'Oxigênio acabou e entramos na raça', diz bombeiro de Santa Maria
O que se iniciou como um plantão atipicamente tranquilo para os bombeiros de Santa Maria, no Rio Grande do Sul, acabou se transformando naquele que é o maior desastre enfrentado pela corporação em toda a sua história.
Após um sábado praticamente sem ocorrências, em que alguns bombeiros nem chegaram a deixar o quartel, as notícias sobre o incêndio que viria a matar 231 pessoas em uma casa noturna no centro da cidade começaram a aparecer nas primeiras horas do último domingo.
"Eu ainda não tinha saído do quartel. Já tinha jantado e estava no momento de descanso", conta o soldado do Corpo de Bombeiros Luciano Vargas Pontes, um dos primeiros homens a chegar ao local do incêndio.
As informações iniciais passadas por telefone, no entanto, não davam a real dimensão do desastre.
Quando chegaram ao local, os bombeiros se depararam com uma cena inesperada: pessoas estavam deitadas na calçada e na rua em frente à boate Kiss.
Antes mesmo de descer da viatura, chamaram reforços dos bombeiros e da polícia.
A espessa fumaça preta que saía do imóvel acrescentava ainda mais urgência ao incidente em que a maior parte das vítimas acabou por morrer asfixiada. "Chegamos com a noção de que tínhamos dez minutos para salvar o maior número de vítimas".
Corrida contra o tempo
Munidos de cilindros de oxigênio, homens do corpo de bombeiros começaram a retirar as vítimas do local, enquanto pessoas que conseguiram escapar da boate ou passavam pelo local organizavam corpos, feridos ou jovens inconsciente no meio da rua.
"O tempo pode parecer curto, mas para nós e para as vítimas é uma eternidade", diz o sargento Sergio Gularte, que também participou da operação. Ele conta que a pressa em resgatar o maior número de pessoas no menor espaço de tempo fazia com que acabassem gastando muito oxigênio. Logo, os cilindros usados para a respiração estavam vazios. O jeito foi continuar o resgate sem eles.
"O oxigênio do cilindro acabou e tivemos que ir na raça, tínhamos que tirar todo mundo".

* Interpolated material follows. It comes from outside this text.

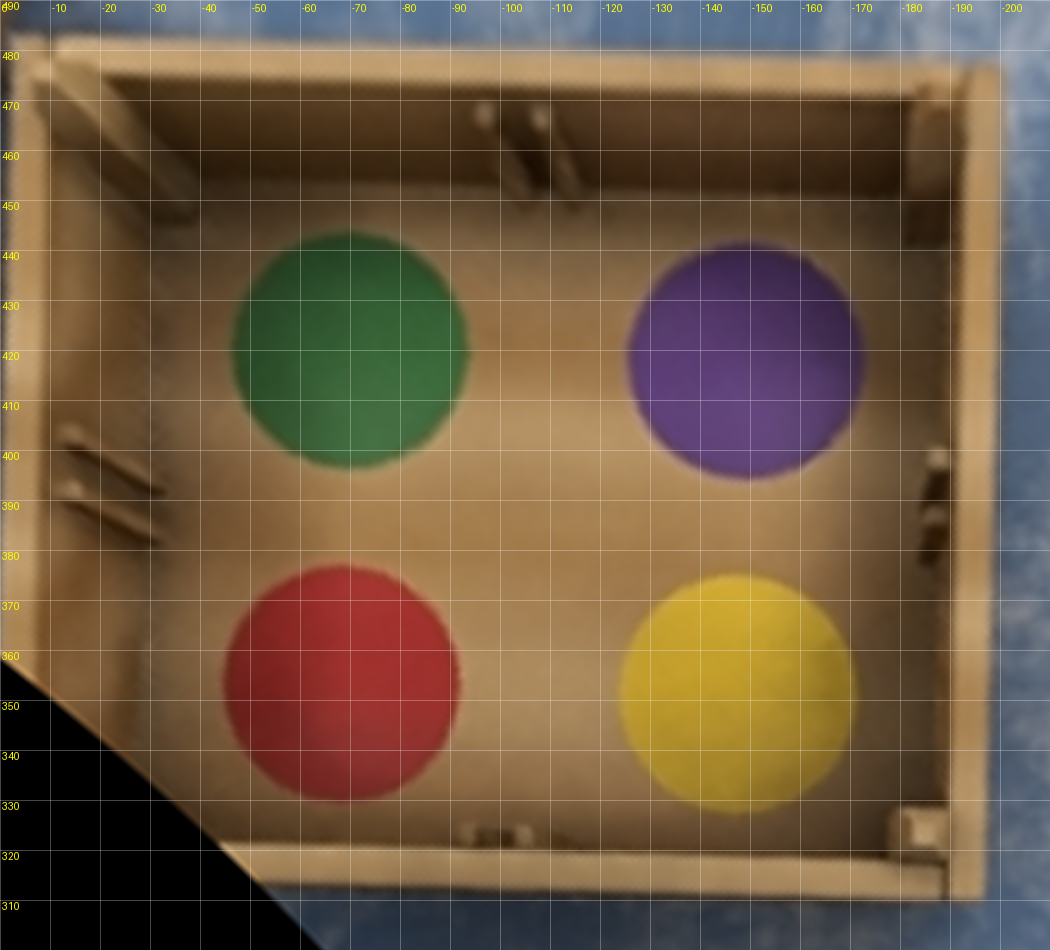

Enquanto isso, homens que decidiram ajudar na operação receberam ferramentas dos bombeiros e começaram a quebrar as paredes da casa noturna para que a fumaça saísse. O teto também foi parcialmente aberto para permitir a dissipação dos gases tóxicos resultantes da combustão do material de isolamento acústico da boate.
"Quando (a fumaça) aliviou, entramos rastejando no chão, para evitar respirar os gases", lembra Gularte.
Firmeza
Mas além das dificuldades de entrar na boate e retirar corpos e sobreviventes, os bombeiros também tinham que lidar com o desgaste emocional de ter que realizar uma operação dessas proporções na cidade onde vivem, sob o risco de encontrarem rostos conhecidos entre as vítimas.

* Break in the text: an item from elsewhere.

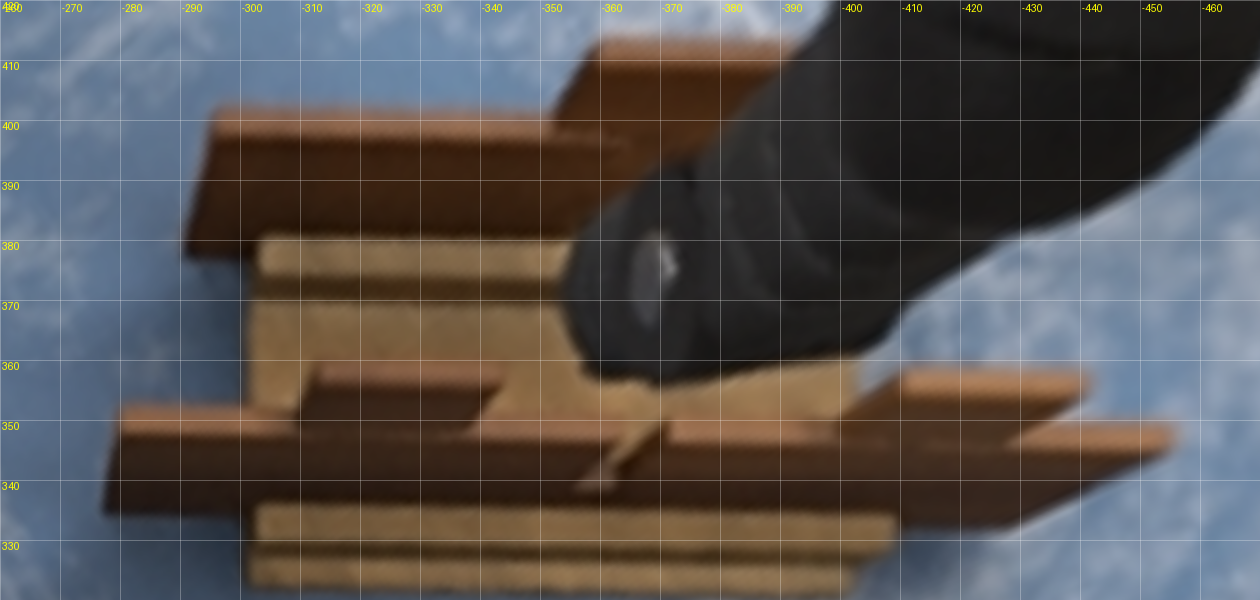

"Cada um de nós que estava atendendo (as vítimas) tinha a noção de que poderia ter alguém conhecido", disse Luciano Pontes.
Este desgaste era ainda mais forte entre aqueles que têm filhos ou parentes da idade das vítimas, em sua maioria, jovens universitários.
O comandante do Centro Operacional de Crise, major Gerson da Rosa Pereira, chegou ao local por volta de 3h30 da manhã com a incumbência de gerenciar a operação. Apesar do treinamento e preparo de mais de 20 anos no Corpo de Bombeiros, ele conta ter chorado algumas vezes desde o último domingo.
"Tenho duas meninas, uma de 20 e outra de 18 anos, que frequentavam muito a boate. Era difícil não olhar para aquelas meninas que morreram no incêndio e não lembrar das suas", diz Pereira. "É chocante, mas você tem que superar. Tem que ter uma aparente firmeza".
Exaustão
Os últimos dias foram de trabalho quase ininterrupto para bombeiros, policiais, médicos e outros envolvidos no trabalho de remoção das vítimas e assistência às famílias.
Como ficaram diretamente expostos à fumaça do incêndio, os bombeiros que participaram da operação devem passar por alguns exames. Segundo médicos, pessoas expostas a gases tóxicos podem desenvolver quadros pulmonares graves dias após o incidente.
Mesmo com o início do sepultamento dos corpos, nesta segunda-feira, a tragédia está longe de acabar para os envolvidos.
"Chego em casa e está passando isso na televisão, as pessoas me perguntam, não consigo desligar. Essa ocorrência é difícil por causa disso: não termina no final", diz o soldado dos bombeiros Luciano Pontes.